< Earlier Kibitzing · PAGE 6 OF 6 ·
|Jun-12-11|| ||Ulhumbrus: Ivanchuk has one problem, if one can call it a problem: Whereas Black can be satisfied with equality, White will want more.|
|Jun-12-11|| ||zarg: Did Ivanchuk fix his old time junkie problem?|
|Jun-12-11|| ||dakgootje: Naka can't get any advantage against Nisi according to the computers. Goose eggs. Then again, the position is very closed - so what do they know?!|
|Jun-12-11|| ||Domdaniel: <Zarg> - < old time junkie > One has to be careful with those three words. A hyphen between the first pair is very different to one between the last two.|
|Jun-12-11|| ||SCUBA diver: How about 26. N-a5|
|Jun-12-11|| ||waustad: <dom>Aha, now I understand. After following the Zarg links, it makes perfect sense with the later hyphen.|
|Jun-12-11|| ||Ron: Last two moves by Carlsen were quickly played.|
|Jun-12-11|| ||BobCrisp: Lots of guessing going on. Anybody would think we don't really have a clue.|
|Jun-12-11|| ||anandrulez: Carlsen has the clock advantage now .|
|Jun-12-11|| ||dakgootje: I'm a new time junkie actually -- it always blows my mind if I get some time added.

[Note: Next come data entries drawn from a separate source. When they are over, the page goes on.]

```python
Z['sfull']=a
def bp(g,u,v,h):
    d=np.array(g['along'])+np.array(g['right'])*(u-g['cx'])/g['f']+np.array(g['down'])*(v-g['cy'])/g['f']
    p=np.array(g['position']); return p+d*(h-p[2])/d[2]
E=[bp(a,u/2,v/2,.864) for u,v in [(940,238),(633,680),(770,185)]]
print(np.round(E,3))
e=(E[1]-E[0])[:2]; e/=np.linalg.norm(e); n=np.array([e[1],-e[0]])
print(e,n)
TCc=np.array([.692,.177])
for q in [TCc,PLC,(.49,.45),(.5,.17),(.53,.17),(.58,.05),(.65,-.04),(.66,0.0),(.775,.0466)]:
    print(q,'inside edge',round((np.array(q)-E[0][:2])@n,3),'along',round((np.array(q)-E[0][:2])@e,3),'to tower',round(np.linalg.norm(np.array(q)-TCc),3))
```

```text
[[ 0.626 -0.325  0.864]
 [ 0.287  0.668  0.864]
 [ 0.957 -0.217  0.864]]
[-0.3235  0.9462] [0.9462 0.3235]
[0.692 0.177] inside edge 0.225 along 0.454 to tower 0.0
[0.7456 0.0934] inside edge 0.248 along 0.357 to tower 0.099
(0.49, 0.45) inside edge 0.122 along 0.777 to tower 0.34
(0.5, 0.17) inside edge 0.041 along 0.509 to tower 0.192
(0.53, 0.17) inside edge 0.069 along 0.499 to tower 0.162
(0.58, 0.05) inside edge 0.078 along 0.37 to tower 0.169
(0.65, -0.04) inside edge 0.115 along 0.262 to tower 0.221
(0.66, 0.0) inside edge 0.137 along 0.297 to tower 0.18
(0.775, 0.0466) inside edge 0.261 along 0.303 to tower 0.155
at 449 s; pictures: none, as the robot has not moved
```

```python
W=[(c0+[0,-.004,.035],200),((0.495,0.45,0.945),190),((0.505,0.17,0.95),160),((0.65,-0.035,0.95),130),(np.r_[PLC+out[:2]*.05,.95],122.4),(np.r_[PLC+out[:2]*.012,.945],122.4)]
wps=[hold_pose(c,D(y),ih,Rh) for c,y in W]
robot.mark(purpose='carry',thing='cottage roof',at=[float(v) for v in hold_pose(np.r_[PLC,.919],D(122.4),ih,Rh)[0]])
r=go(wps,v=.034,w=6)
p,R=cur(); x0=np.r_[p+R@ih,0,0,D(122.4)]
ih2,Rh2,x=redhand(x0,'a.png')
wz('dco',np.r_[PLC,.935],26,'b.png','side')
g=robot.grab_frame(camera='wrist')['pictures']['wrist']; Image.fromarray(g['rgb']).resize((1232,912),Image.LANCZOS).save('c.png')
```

Couldn't care less about that old time that is on my clock anyway.|
|Jun-12-11|| ||Ulhumbrus: 28...Ra3 ties White up a bit|
|Jun-12-11|| ||zarg: <Domdaniel>
Comma helps? "...old, time junkie"
|Jun-12-11|| ||Gypsy: <Ulhumbrus: 28...Ra3 ties White up a bit> First things first; 18...Ke6, I tink.|
|Jun-12-11|| ||BobCrisp: I think <Ivanchuk> can manage 10 moves in 30 minutes.|
|Jun-12-11|| ||Gypsy: Now, White can start advancing K-side pawns. Still, the magnitude of difference between the positions looks about an epsilon sized.|
|Jun-12-11|| ||kudubux: *Yawn* next game, please.|
|Jun-12-11|| ||Ulhumbrus: Perhaps either player has decided that the other is not going to go too far trying to win.|
|Jun-12-11|| ||Domdaniel: Time to call it a draw, chaps.|
|Jun-12-11|| ||Ulhumbrus: <chessgames> Are you going to switch to another game, or is this the last one for today?|
|Jun-12-11|| ||moronovich: ½-½ .Time to move on.But a fine result for Magnus vs. his mainrival here.|
|Jun-12-11|| ||zarg: Good result indeed for Carlsen, Ivanchuk is the most dangerous player for him here, but I am more worried when Ivanchuk has black.|
|Jun-12-11|| ||BobCrisp: Game rained off.|
|Jun-12-11|| ||fab4: Rain stopped play.|
|Jun-12-11|| ||WiseWizard: Carlsen gained a draw at will today. Ivanchuk deviated from main-line Berlin but couldn't liven play. In the middle he was faced with 3 fold repetition or concede the a5 break and with it Carlsen's only weakness.|
|Jun-12-11|| ||Ezzy: Ivanchuk Vassily - Carlsen Magnus [C66]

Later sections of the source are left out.